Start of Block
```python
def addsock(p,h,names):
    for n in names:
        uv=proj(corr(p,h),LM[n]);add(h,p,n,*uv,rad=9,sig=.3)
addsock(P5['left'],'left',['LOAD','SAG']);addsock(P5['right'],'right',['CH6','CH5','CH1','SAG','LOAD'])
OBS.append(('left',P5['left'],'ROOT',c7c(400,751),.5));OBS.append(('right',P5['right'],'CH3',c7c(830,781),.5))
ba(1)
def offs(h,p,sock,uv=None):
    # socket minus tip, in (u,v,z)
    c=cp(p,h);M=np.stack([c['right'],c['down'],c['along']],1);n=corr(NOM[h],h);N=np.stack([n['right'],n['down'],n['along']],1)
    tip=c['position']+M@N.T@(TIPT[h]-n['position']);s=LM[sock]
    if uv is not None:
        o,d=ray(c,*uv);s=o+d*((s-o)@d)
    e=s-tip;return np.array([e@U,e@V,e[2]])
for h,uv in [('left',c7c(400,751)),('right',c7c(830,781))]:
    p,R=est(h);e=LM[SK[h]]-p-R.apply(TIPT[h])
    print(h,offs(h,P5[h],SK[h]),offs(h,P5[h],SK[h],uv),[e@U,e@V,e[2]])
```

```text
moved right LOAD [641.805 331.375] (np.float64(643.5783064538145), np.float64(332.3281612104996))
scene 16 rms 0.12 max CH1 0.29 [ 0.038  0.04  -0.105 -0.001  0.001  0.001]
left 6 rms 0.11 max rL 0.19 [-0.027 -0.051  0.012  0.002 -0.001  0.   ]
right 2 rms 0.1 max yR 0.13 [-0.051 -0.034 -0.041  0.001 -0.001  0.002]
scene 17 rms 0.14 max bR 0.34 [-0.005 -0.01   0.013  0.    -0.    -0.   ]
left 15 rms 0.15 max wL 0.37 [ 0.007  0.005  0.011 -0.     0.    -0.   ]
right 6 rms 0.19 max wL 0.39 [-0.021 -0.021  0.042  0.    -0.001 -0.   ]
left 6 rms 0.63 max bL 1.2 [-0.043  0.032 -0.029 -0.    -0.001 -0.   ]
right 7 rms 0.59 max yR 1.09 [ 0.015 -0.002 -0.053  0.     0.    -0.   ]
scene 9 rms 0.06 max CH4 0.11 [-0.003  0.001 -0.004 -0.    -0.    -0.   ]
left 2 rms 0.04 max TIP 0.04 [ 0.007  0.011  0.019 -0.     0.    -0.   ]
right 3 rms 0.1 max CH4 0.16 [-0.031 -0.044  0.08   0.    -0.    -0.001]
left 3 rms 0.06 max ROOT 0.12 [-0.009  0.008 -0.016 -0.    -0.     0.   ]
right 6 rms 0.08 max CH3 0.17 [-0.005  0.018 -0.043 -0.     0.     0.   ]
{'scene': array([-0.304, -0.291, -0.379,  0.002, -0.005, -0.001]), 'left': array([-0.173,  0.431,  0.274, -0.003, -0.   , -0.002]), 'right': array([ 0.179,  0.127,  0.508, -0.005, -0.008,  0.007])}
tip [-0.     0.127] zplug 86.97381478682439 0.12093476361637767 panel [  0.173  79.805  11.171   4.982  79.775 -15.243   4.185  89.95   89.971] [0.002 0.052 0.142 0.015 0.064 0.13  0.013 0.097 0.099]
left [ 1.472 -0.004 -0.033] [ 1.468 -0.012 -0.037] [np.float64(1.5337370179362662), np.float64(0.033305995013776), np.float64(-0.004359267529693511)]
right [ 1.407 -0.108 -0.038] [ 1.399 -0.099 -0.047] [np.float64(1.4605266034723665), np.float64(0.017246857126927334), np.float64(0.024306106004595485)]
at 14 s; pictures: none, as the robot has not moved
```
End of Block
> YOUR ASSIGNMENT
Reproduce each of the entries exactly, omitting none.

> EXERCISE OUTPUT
```python
def addsock(p,h,names):
    for n in names:
        uv=proj(corr(p,h),LM[n]);add(h,p,n,*uv,rad=9,sig=.3)
addsock(P5['left'],'left',['LOAD','SAG']);addsock(P5['right'],'right',['CH6','CH5','CH1','SAG','LOAD'])
OBS.append(('left',P5['left'],'ROOT',c7c(400,751),.5));OBS.append(('right',P5['right'],'CH3',c7c(830,781),.5))
ba(1)
def offs(h,p,sock,uv=None):
    # socket minus tip, in (u,v,z)
    c=cp(p,h);M=np.stack([c['right'],c['down'],c['along']],1);n=corr(NOM[h],h);N=np.stack([n['right'],n['down'],n['along']],1)
    tip=c['position']+M@N.T@(TIPT[h]-n['position']);s=LM[sock]
    if uv is not None:
        o,d=ray(c,*uv);s=o+d*((s-o)@d)
    e=s-tip;return np.array([e@U,e@V,e[2]])
for h,uv in [('left',c7c(400,751)),('right',c7c(830,781))]:
    p,R=est(h);e=LM[SK[h]]-p-R.apply(TIPT[h])
    print(h,offs(h,P5[h],SK[h]),offs(h,P5[h],SK[h],uv),[e@U,e@V,e[2]])
```

```text
moved right LOAD [641.805 331.375] (np.float64(643.5783064538145), np.float64(332.3281612104996))
scene 16 rms 0.12 max CH1 0.29 [ 0.038  0.04  -0.105 -0.001  0.001  0.001]
left 6 rms 0.11 max rL 0.19 [-0.027 -0.051  0.012  0.002 -0.001  0.   ]
right 2 rms 0.1 max yR 0.13 [-0.051 -0.034 -0.041  0.001 -0.001  0.002]
scene 17 rms 0.14 max bR 0.34 [-0.005 -0.01   0.013  0.    -0.    -0.   ]
left 15 rms 0.15 max wL 0.37 [ 0.007  0.005  0.011 -0.     0.    -0.   ]
right 6 rms 0.19 max wL 0.39 [-0.021 -0.021  0.042  0.    -0.001 -0.   ]
left 6 rms 0.63 max bL 1.2 [-0.043  0.032 -0.029 -0.    -0.001 -0.   ]
right 7 rms 0.59 max yR 1.09 [ 0.015 -0.002 -0.053  0.     0.    -0.   ]
scene 9 rms 0.06 max CH4 0.11 [-0.003  0.001 -0.004 -0.    -0.    -0.   ]
left 2 rms 0.04 max TIP 0.04 [ 0.007  0.011  0.019 -0.     0.    -0.   ]
right 3 rms 0.1 max CH4 0.16 [-0.031 -0.044  0.08   0.    -0.    -0.001]
left 3 rms 0.06 max ROOT 0.12 [-0.009  0.008 -0.016 -0.    -0.     0.   ]
right 6 rms 0.08 max CH3 0.17 [-0.005  0.018 -0.043 -0.     0.     0.   ]
{'scene': array([-0.304, -0.291, -0.379,  0.002, -0.005, -0.001]), 'left': array([-0.173,  0.431,  0.274, -0.003, -0.   , -0.002]), 'right': array([ 0.179,  0.127,  0.508, -0.005, -0.008,  0.007])}
tip [-0.     0.127] zplug 86.97381478682439 0.12093476361637767 panel [  0.173  79.805  11.171   4.982  79.775 -15.243   4.185  89.95   89.971] [0.002 0.052 0.142 0.015 0.064 0.13  0.013 0.097 0.099]
left [ 1.472 -0.004 -0.033] [ 1.468 -0.012 -0.037] [np.float64(1.5337370179362662), np.float64(0.033305995013776), np.float64(-0.004359267529693511)]
right [ 1.407 -0.108 -0.038] [ 1.399 -0.099 -0.047] [np.float64(1.4605266034723665), np.float64(0.017246857126927334), np.float64(0.024306106004595485)]
at 14 s; pictures: none, as the robot has not moved
```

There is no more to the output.